Читала рассказ, и думала, что сама пишу плохие концы, депрессуху, и, по сути, пугать и мрачно пророчествовать проще. А как читателю — как же мне надоели эти беспросветные концы!
Всё, перехожу на светлую сторону
О жене как о собаке, честное слово.
Страшный рассказ. А ГГ похож на съехавшего с катушек.
Готовить на костре? А зимой?
Если хочешь жить на природе, то обеспечь семье человеческие условия, а ребенку безопасность существования.
Кроме злости никаких чувств ГГ не вызвал
Вот такой вот конец — вполне реален. Тема есть. Еще и с моралью. Пока (+).
Слов нет.
В принципе, этот рассказ реален, ибо таких тупых людей пруд пруди.
и да, так описывать потерю жену… это надо либо не уметь, либо уметь очень хорошо показывать безразличие. Но я поняла, что мужу было всё-равно. И на дочь ему тоже всё-равно, вон как жаль, что дочка слабоумная. блин, какой жуткий рассказ. Это явно отличный пример, как люди думают, что они умнее всех, спихивают все проблемы на чел-во, мол, фаст-фуд, телек и то, и то, и уходят куда-то.
Вот бы этих родителей в каменный век, в скалы… сразу бы захотели пиццу и стиральную машину. Вообще хороший рассказ, с точки зрения мысли, очень круто!

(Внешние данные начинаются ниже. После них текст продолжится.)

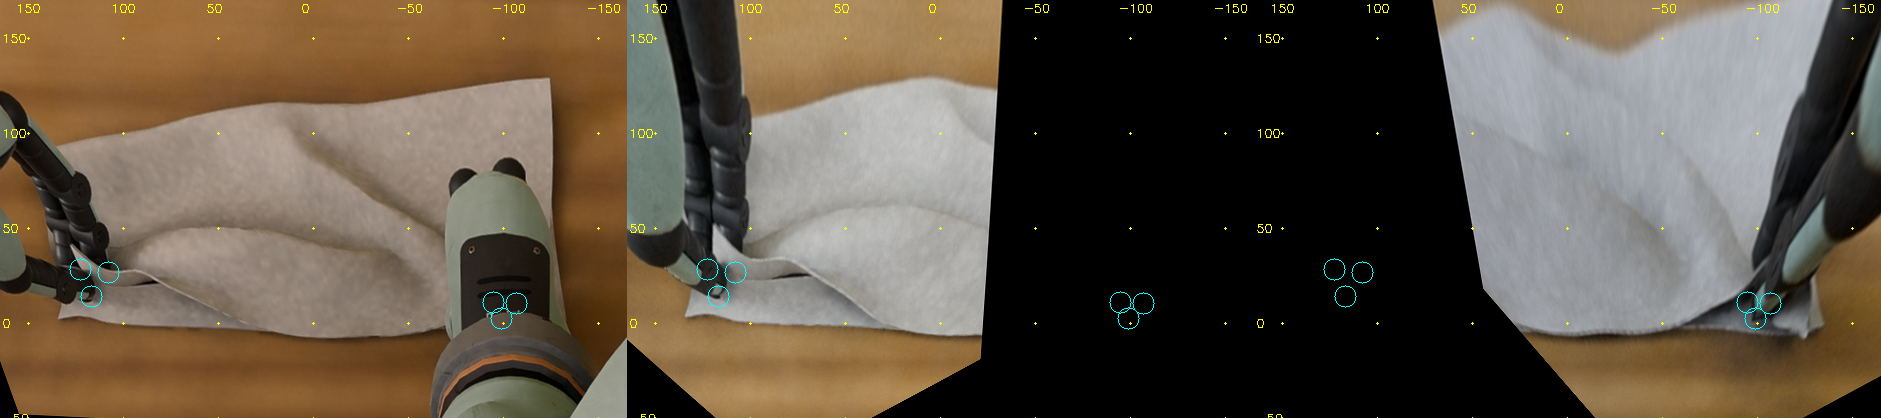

Присутствуют некоторые неточности, в виде тех же гектаров, работоспособности машины, «возраста» бензина и прочего. Автор в этих местах явно гиперболизировал, дабы усугубить положение героев. Дорогой автор, цифры можно было приблизить к более реальным и эффект безысходности не пропал бы. Как раз наоборот.
Посыл есть, идея есть, осознавший свою дремучесть ГГ, из-за которого пострадала дочь — есть. Считаю, что тема дуэли раскрыта. Автор даже уложился в лимит по знакам. Надеюсь, автор и дальше будет радовать читателей своими текстами.